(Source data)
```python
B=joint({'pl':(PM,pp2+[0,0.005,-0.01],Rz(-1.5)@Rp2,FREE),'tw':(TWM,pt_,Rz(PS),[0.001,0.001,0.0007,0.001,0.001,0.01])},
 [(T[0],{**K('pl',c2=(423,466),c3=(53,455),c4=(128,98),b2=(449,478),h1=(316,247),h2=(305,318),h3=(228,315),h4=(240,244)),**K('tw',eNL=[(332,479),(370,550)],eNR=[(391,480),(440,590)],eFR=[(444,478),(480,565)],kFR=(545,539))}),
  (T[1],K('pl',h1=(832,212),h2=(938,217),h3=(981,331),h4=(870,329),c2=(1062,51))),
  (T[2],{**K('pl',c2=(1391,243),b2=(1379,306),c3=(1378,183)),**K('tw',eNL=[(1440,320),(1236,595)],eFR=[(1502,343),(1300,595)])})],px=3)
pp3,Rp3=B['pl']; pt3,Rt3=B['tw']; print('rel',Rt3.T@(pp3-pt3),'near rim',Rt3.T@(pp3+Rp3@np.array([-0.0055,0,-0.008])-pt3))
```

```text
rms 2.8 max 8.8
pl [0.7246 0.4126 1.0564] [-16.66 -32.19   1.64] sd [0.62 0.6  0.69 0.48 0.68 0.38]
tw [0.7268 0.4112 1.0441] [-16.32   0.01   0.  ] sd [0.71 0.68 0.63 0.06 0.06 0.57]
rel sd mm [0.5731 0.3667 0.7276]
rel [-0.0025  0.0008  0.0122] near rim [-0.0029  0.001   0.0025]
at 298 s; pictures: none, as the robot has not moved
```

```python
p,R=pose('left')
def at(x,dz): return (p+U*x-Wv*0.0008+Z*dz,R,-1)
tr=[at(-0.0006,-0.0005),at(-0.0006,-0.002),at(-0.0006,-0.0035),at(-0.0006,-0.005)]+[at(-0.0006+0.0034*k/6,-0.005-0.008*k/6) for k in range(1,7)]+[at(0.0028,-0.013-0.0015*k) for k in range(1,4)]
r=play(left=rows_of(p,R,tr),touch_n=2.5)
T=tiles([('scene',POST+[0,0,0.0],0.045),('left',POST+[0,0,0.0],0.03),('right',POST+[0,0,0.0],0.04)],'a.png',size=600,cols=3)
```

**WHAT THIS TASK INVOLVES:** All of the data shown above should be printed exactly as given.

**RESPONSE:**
```python
B=joint({'pl':(PM,pp2+[0,0.005,-0.01],Rz(-1.5)@Rp2,FREE),'tw':(TWM,pt_,Rz(PS),[0.001,0.001,0.0007,0.001,0.001,0.01])},
 [(T[0],{**K('pl',c2=(423,466),c3=(53,455),c4=(128,98),b2=(449,478),h1=(316,247),h2=(305,318),h3=(228,315),h4=(240,244)),**K('tw',eNL=[(332,479),(370,550)],eNR=[(391,480),(440,590)],eFR=[(444,478),(480,565)],kFR=(545,539))}),
  (T[1],K('pl',h1=(832,212),h2=(938,217),h3=(981,331),h4=(870,329),c2=(1062,51))),
  (T[2],{**K('pl',c2=(1391,243),b2=(1379,306),c3=(1378,183)),**K('tw',eNL=[(1440,320),(1236,595)],eFR=[(1502,343),(1300,595)])})],px=3)
pp3,Rp3=B['pl']; pt3,Rt3=B['tw']; print('rel',Rt3.T@(pp3-pt3),'near rim',Rt3.T@(pp3+Rp3@np.array([-0.0055,0,-0.008])-pt3))
```

```text
rms 2.8 max 8.8
pl [0.7246 0.4126 1.0564] [-16.66 -32.19   1.64] sd [0.62 0.6  0.69 0.48 0.68 0.38]
tw [0.7268 0.4112 1.0441] [-16.32   0.01   0.  ] sd [0.71 0.68 0.63 0.06 0.06 0.57]
rel sd mm [0.5731 0.3667 0.7276]
rel [-0.0025  0.0008  0.0122] near rim [-0.0029  0.001   0.0025]
at 298 s; pictures: none, as the robot has not moved
```

```python
p,R=pose('left')
def at(x,dz): return (p+U*x-Wv*0.0008+Z*dz,R,-1)
tr=[at(-0.0006,-0.0005),at(-0.0006,-0.002),at(-0.0006,-0.0035),at(-0.0006,-0.005)]+[at(-0.0006+0.0034*k/6,-0.005-0.008*k/6) for k in range(1,7)]+[at(0.0028,-0.013-0.0015*k) for k in range(1,4)]
r=play(left=rows_of(p,R,tr),touch_n=2.5)
T=tiles([('scene',POST+[0,0,0.0],0.045),('left',POST+[0,0,0.0],0.03),('right',POST+[0,0,0.0],0.04)],'a.png',size=600,cols=3)
```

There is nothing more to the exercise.